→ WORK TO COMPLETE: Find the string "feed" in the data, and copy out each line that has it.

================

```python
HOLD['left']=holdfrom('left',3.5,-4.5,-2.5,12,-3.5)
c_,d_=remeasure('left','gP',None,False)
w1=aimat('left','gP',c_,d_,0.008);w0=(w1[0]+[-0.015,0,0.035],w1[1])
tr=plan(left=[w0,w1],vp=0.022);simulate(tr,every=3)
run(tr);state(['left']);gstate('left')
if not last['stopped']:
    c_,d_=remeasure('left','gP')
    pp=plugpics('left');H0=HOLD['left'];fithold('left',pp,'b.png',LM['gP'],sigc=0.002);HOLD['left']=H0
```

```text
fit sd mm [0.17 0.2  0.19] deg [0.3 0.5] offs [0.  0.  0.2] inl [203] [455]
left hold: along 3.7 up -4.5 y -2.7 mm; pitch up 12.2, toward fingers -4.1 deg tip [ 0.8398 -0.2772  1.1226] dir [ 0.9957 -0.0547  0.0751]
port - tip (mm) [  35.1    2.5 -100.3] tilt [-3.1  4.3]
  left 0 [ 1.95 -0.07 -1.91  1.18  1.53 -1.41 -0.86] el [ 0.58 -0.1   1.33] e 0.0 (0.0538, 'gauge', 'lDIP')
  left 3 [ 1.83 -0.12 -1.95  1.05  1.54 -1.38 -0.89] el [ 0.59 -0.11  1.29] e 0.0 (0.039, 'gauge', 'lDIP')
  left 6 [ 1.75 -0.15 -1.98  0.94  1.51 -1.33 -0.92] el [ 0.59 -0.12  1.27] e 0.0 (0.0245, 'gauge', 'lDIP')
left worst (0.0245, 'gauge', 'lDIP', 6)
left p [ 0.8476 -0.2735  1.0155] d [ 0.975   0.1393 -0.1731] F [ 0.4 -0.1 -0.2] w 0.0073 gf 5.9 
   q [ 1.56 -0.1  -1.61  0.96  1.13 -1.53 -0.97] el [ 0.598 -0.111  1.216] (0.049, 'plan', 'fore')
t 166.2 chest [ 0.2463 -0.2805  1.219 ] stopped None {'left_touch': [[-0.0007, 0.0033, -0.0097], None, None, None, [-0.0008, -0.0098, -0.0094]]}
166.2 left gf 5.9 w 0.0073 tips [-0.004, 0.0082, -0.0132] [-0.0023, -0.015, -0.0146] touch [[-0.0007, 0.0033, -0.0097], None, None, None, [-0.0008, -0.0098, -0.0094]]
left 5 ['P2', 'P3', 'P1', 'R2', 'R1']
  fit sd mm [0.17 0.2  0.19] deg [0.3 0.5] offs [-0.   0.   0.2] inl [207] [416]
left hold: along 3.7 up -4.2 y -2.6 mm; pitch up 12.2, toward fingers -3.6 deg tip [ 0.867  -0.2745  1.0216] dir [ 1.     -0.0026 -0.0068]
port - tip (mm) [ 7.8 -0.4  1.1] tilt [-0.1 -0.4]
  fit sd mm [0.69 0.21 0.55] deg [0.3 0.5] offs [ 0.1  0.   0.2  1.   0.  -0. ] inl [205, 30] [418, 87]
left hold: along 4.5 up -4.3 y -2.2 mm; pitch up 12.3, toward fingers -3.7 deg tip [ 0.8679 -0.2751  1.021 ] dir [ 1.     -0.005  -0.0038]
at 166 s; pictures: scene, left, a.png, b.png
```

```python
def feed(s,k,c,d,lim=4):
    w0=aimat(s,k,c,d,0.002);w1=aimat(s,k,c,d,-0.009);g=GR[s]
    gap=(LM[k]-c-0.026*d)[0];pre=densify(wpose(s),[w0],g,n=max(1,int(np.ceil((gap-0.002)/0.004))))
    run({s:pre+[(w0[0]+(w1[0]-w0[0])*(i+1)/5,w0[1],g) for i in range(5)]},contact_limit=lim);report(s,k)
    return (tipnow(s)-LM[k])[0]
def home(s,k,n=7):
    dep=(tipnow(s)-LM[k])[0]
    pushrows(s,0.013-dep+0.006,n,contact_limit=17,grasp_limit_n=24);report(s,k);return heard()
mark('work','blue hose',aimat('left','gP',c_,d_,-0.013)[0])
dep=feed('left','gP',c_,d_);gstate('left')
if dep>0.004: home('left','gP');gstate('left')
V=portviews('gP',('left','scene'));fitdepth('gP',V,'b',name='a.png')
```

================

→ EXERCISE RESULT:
def feed(s,k,c,d,lim=4):
dep=feed('left','gP',c_,d_);gstate('left')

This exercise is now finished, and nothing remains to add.